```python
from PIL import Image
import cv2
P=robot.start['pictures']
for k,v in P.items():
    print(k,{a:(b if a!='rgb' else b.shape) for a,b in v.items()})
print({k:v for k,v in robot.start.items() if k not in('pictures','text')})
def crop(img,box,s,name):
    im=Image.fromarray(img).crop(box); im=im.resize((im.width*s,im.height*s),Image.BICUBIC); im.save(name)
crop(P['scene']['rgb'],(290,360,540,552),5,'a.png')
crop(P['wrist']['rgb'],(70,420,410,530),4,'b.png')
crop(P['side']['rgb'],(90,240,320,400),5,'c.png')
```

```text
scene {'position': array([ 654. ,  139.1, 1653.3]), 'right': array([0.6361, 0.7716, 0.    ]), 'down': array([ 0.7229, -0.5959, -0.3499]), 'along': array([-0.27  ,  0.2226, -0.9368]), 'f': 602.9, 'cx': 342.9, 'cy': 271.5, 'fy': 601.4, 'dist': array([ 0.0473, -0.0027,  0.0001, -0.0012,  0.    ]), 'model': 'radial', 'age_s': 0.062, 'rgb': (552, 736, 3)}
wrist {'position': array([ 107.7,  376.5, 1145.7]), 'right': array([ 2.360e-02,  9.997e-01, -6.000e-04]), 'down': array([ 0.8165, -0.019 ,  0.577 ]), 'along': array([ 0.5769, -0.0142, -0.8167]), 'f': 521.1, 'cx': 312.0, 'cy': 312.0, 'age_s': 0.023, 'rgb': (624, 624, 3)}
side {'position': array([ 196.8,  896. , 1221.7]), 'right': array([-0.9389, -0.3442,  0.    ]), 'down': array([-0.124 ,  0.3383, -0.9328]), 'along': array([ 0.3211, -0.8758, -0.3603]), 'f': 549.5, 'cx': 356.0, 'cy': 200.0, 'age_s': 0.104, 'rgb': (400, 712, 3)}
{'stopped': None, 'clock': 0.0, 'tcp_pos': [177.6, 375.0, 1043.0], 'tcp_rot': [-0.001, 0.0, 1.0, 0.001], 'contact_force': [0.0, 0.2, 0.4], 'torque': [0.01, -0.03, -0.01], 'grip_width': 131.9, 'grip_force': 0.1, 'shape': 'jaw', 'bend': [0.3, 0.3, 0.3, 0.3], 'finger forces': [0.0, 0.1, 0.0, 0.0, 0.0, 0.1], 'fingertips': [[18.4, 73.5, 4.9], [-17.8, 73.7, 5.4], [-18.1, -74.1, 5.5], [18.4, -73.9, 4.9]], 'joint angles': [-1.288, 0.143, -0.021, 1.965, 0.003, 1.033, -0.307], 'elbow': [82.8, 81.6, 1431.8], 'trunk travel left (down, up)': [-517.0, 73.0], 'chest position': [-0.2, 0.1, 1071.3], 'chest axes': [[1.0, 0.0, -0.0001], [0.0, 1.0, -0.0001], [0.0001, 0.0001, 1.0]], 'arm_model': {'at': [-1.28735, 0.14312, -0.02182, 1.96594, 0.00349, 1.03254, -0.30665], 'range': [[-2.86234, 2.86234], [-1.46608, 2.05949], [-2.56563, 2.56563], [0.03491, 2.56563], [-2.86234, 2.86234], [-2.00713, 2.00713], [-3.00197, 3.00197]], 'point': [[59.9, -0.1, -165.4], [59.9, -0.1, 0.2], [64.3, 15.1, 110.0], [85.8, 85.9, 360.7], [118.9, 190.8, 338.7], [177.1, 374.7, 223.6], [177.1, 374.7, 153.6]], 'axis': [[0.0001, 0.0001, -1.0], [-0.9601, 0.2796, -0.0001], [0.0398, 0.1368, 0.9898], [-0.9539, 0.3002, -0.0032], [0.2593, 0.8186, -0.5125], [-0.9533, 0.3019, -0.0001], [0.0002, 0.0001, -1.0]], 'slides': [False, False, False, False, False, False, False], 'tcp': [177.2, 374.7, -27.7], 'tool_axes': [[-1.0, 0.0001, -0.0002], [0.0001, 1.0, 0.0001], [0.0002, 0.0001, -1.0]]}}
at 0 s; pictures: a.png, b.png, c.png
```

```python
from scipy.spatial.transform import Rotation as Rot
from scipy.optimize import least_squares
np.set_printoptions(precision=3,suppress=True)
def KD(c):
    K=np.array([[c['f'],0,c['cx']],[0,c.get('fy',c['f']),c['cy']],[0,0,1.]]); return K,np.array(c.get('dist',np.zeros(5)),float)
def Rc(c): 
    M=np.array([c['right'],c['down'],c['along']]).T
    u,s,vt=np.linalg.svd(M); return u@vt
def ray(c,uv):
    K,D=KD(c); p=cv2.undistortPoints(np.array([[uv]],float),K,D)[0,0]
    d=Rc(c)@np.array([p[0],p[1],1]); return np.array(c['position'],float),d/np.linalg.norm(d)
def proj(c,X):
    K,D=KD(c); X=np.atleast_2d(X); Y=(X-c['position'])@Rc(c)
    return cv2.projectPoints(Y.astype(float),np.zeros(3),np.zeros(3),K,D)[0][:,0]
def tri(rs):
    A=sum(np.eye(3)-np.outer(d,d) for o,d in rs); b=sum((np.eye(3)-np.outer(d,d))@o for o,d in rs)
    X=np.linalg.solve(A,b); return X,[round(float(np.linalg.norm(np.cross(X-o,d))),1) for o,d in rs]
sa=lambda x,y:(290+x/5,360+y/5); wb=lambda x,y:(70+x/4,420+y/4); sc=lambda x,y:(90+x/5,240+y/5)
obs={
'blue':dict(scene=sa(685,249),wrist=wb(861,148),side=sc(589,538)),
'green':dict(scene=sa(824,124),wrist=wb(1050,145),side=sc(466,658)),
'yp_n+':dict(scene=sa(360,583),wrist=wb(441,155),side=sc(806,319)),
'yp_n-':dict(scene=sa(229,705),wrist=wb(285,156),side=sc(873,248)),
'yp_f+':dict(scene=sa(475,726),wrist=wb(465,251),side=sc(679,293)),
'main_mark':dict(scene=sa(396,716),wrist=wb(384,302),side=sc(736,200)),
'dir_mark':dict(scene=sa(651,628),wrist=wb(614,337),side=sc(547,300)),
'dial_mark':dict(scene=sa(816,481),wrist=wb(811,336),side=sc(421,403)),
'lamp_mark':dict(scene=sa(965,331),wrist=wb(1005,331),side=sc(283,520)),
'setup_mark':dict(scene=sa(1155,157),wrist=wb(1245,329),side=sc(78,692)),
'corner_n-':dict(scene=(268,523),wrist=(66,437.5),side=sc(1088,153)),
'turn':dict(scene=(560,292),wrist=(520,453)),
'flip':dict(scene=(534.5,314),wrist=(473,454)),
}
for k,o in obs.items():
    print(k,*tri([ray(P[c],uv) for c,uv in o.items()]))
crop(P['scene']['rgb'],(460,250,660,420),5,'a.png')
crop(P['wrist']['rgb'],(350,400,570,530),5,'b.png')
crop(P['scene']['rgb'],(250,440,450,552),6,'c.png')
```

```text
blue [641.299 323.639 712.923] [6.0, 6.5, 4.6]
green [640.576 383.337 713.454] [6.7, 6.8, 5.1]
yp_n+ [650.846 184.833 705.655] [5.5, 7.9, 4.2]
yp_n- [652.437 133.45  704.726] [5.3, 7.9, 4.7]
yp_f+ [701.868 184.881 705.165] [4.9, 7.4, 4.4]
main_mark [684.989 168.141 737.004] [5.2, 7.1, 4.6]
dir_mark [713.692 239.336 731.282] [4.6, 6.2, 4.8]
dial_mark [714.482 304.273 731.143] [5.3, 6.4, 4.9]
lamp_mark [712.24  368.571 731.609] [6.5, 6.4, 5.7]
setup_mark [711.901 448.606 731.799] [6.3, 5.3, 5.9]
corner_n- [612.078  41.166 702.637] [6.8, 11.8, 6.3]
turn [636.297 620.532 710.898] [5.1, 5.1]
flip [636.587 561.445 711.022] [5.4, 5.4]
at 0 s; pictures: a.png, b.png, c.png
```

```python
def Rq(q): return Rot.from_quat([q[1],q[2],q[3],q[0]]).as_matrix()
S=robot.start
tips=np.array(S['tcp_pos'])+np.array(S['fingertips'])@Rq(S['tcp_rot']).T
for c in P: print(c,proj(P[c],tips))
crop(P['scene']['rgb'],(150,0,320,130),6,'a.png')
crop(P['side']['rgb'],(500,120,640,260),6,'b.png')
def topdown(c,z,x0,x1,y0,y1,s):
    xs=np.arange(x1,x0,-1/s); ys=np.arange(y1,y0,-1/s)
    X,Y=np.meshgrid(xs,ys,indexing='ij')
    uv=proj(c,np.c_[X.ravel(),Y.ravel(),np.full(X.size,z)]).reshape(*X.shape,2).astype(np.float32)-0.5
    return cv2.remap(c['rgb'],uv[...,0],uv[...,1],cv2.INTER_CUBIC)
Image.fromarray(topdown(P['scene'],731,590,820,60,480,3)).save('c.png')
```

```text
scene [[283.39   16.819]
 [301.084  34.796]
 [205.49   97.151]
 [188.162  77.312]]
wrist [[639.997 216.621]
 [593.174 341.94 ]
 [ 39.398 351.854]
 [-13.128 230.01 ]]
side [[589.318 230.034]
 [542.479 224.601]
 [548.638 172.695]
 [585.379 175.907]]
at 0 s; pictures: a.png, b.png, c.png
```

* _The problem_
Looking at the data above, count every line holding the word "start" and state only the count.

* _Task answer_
3